The Spreading of a Buoyant Plume Beneath a Landfast Ice Cover

Abstract

AbstractIdealized numerical simulations using the Regional Ocean Modeling System demonstrate the effects of an immobile landfast ice cover that is frictionally coupled to an underice buoyant plume established by river discharge. The discharge rapidly increases and decreases over a 30-day period and has a maximum of 6000 m3 s−1. This study examined the response to a landfast ice cover of 26-km width and one that encompasses the entire shelf width. The model setting mimics spring conditions on the Alaskan Beaufort Sea (ABS) shelf. In comparison with the ice-free case subject to the same discharge scenario, underice plumes are broader and deeper, and the downwave freshwater flux is substantially decreased and delayed.

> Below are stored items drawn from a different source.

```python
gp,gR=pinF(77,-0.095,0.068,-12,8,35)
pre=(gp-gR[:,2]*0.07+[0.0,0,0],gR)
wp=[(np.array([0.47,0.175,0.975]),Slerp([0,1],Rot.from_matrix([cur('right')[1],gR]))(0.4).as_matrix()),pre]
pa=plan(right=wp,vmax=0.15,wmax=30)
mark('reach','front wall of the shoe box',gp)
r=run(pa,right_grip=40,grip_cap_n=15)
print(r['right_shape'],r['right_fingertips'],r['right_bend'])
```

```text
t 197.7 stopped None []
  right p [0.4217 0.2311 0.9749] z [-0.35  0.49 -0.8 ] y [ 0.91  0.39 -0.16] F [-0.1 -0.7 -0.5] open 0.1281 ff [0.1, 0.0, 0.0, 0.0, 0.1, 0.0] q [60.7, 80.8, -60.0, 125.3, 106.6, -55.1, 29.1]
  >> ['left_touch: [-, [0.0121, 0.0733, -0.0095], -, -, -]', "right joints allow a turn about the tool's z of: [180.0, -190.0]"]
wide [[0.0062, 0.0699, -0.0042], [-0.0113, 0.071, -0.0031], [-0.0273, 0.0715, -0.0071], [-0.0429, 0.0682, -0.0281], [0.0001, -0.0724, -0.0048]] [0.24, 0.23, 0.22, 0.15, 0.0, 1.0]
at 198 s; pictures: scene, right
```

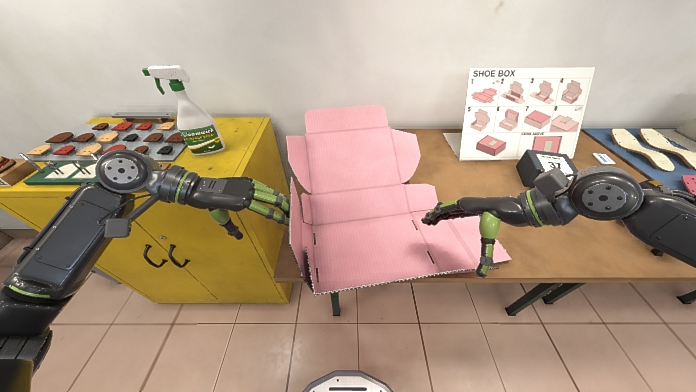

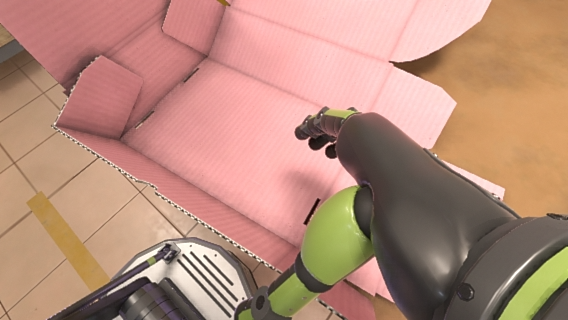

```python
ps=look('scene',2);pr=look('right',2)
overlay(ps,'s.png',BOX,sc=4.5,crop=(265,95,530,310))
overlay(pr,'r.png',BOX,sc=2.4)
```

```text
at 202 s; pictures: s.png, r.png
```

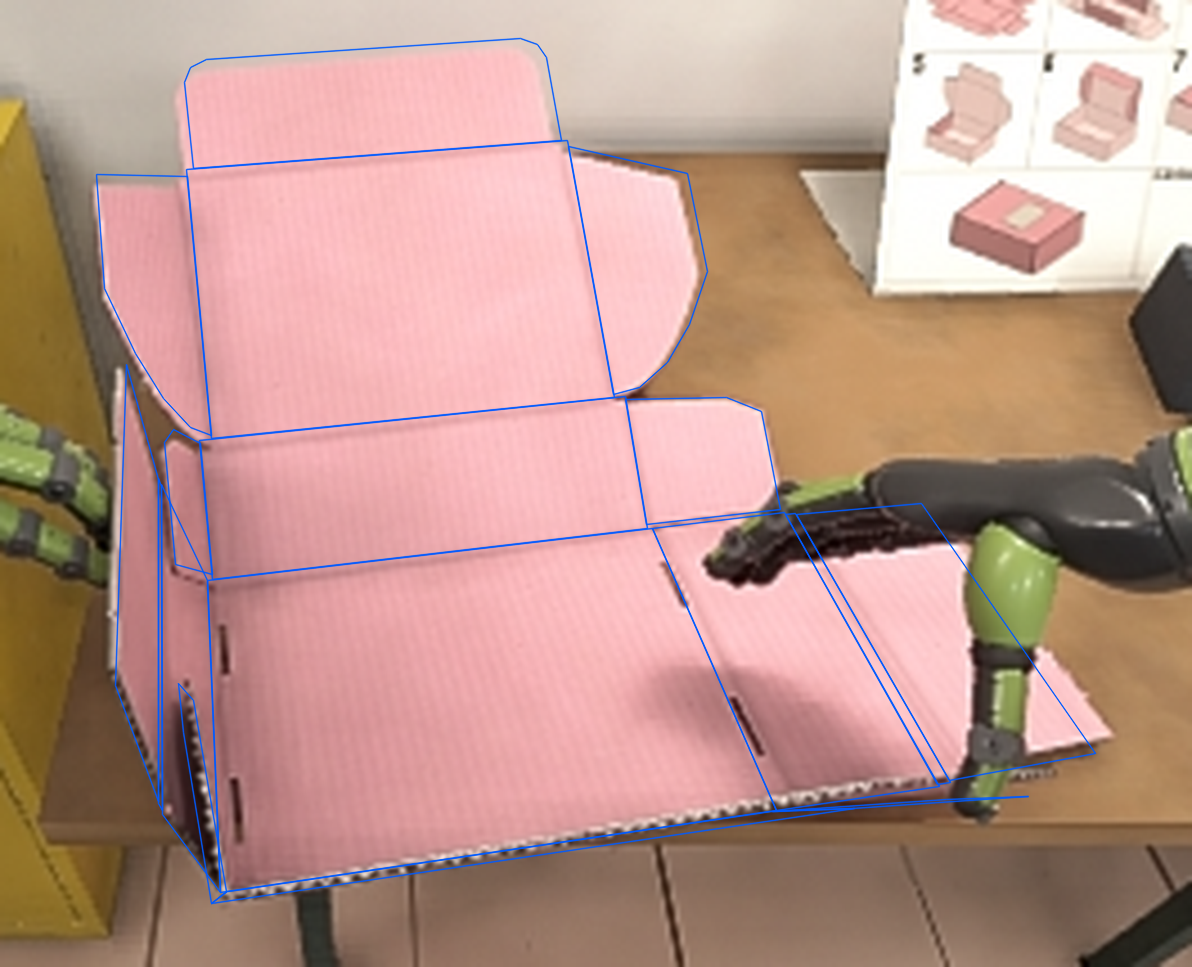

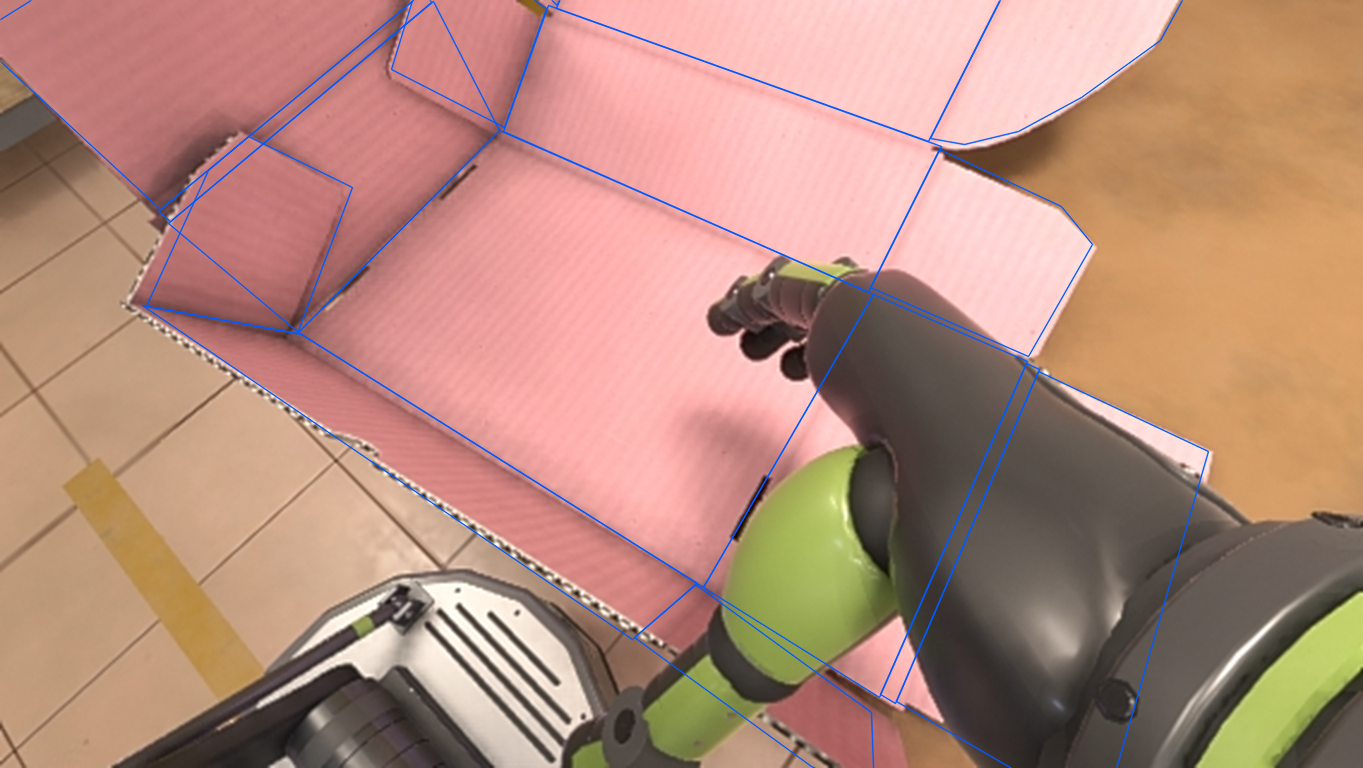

Multiple anticyclonic bulges form in the ice-free case, but only a single, large bulge forms when ice is present. These differences are because of the frictional coupling between the ice and plume, which results in an Ekman-like underice boundary layer, a subsurface velocity maximum, and frictional shears that enhance vertical mixing and entrainment. For a partially ice-covered shelf, the plume spreads across the ice edge to form a swift, buoyant, ice-edge jet, whose width accords with the scale of Yankovsky and Chapman for a surface-advected plume. For a fully ice-covered shelf, the buoyant water spreads 60 km offshore over a 30-day period. For a steady discharge of 6000 m3 s−1 and a completely ice-covered shelf, the plume spreads offshore at a rate of ~1.5 km day−1 and extends ~95 km offshore after 60 days.